In Deutschland lesen 69 Prozent der Eltern ihren Kindern nicht vor, weil sie nicht genug Zeit haben oder zu erschöpft sind. 49 Prozent der Eltern macht Vorlesen außerdem keinen Spaß, wie die am Dienstag in Mainz vorgestellte Vorlesestudie 2020 der Stiftung Lesen zeigt. Für die Studie wurden Erwachsene befragt, die ihren Kindern maximal einmal in der Woche vorlesen.

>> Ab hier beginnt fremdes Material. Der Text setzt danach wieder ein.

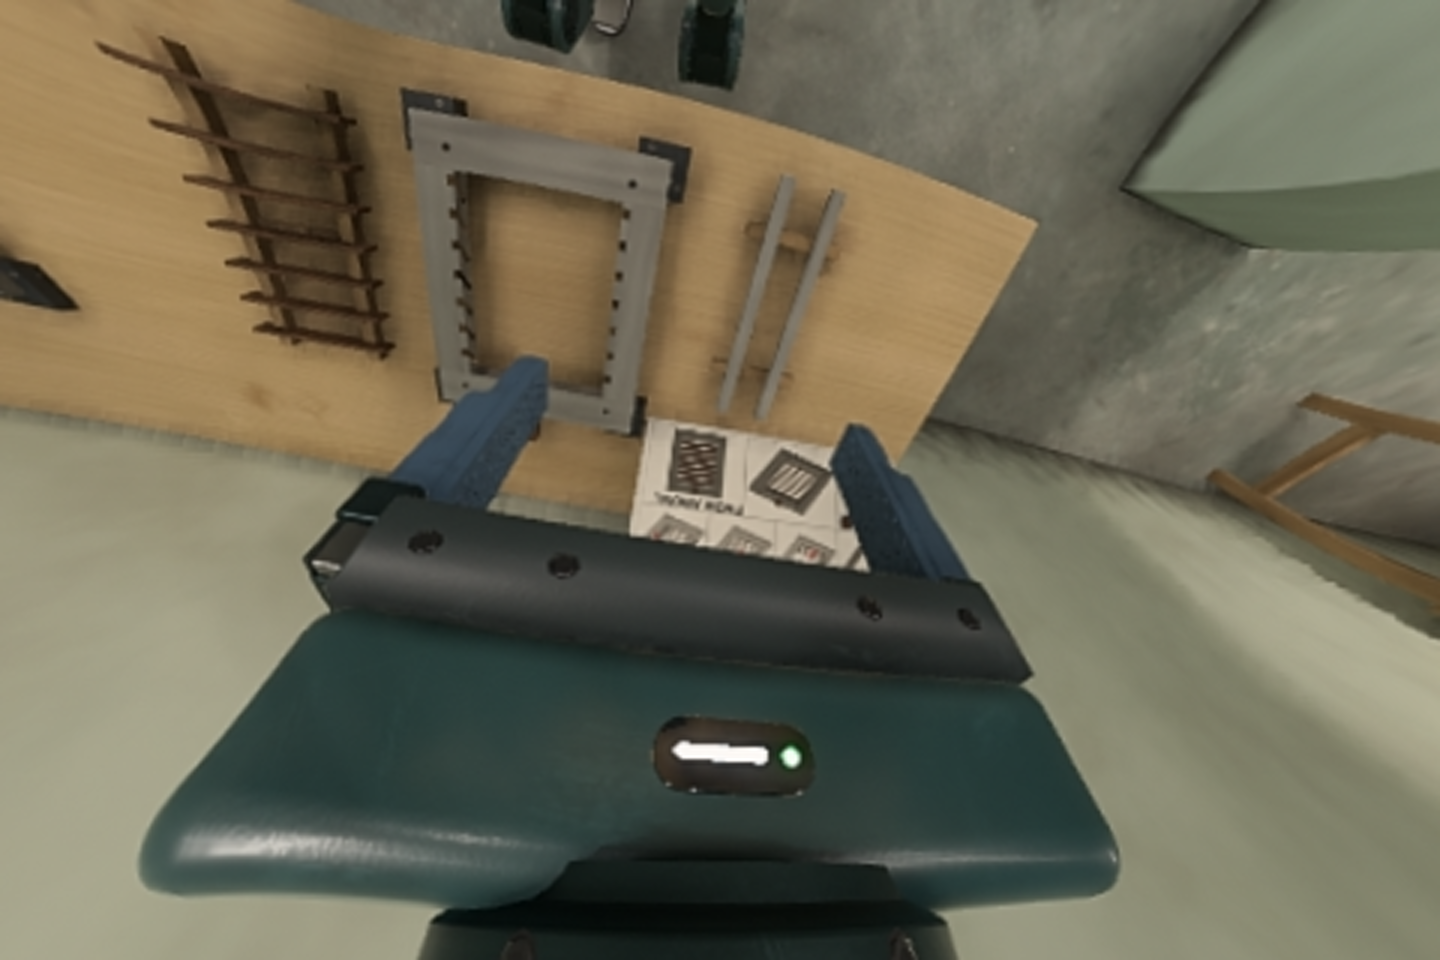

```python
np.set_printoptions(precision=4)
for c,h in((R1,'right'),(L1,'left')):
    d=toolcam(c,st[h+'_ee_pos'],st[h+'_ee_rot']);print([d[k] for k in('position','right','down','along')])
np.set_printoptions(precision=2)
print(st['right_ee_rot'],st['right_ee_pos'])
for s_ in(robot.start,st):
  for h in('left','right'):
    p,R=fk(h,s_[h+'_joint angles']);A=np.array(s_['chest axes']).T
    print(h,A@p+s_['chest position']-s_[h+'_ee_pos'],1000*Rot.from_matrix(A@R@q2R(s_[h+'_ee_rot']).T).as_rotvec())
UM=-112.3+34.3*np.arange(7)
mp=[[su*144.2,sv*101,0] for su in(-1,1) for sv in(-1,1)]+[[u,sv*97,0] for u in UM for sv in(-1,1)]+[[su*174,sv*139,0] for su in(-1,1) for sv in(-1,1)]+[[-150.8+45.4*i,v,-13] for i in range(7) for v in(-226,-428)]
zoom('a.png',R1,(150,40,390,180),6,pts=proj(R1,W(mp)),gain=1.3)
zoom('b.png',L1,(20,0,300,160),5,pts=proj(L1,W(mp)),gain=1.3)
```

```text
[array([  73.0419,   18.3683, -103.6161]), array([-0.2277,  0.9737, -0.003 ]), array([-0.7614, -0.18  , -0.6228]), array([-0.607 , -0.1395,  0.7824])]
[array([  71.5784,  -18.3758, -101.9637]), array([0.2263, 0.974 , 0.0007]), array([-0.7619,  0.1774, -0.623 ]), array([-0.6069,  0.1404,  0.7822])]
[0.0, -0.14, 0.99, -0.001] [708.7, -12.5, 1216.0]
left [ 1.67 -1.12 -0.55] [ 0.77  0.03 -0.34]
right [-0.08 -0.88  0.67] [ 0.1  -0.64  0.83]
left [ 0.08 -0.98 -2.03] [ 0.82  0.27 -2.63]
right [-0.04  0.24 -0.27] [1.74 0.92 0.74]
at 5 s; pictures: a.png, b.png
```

„Viele der befragten Eltern stehen dem Vorlesen kritisch gegenüber“, sagte Jörg Maas, Geschäftsführer der Stiftung Lesen. „Es macht ihnen keinen Spaß, weil sie sich der Aufgabe nicht gewachsen fühlen.“
36 Prozent der Erwachsenen störe es außerdem, ständig von ihren Kindern unterbrochen zu werden. Genauso vielen Eltern bereite Vorlesen keine Freude, weil dabei nur sie selbst sprechen und nicht das Kind. 48 Prozent der Befragten seien zudem der Meinung, dass ihren Kindern bereits genug vorgelesen werde, etwa in der Kita.
„Vorlesen ist für viele der Befragten eine zusätzliche Belastung in ihrem Alltag“, erklärte Rainer Esser, Geschäftsführer der „Zeit“-Verlagsgruppe. Dabei seien schon fünf Minuten Vorlesen besser als nichts.
Eine weitere Erkenntnis der Studie ist, dass es in vielen Haushalten nicht genug Bücher gibt, aus denen vorgelesen werden könnte. 68 Prozent der Eltern gaben an, nur bis zu zehn Kinderbücher im Haus zu haben. Der Studie zufolge erhöhen Buchgeschenke die Wahrscheinlichkeit, dass Eltern häufiger vorlesen.
Mit 44 Prozent der Befragten hält fast jeder zweite sein Kind für „zu unruhig“, um ihm vorzulesen. Der Aussage „Mein Kind will gar nicht vorgelesen bekommen“ stimmten 31 Prozent der Eltern zu.
27 Prozent der Eltern, die selten oder nie vorlesen, halten Vorlesen der Studie zufolge für „nicht so wichtig“. In Deutschland lesen rund 32 Prozent der Eltern ihren Kindern selten oder nie vor. Die Zahl ist nach Angaben der Stiftung Lesen „seit Jahren konstant“.
Die Vorlesestudie ist eine Initiative der Stiftung Lesen, der Wochenzeitung „Die Zeit“ und der Deutsche-Bahn-Stiftung und wird seit 2007 jährlich herausgegeben. Für die aktuelle Erhebung wurden 528 Eltern von Kindern im Alter von einem bis sechs Jahren befragt.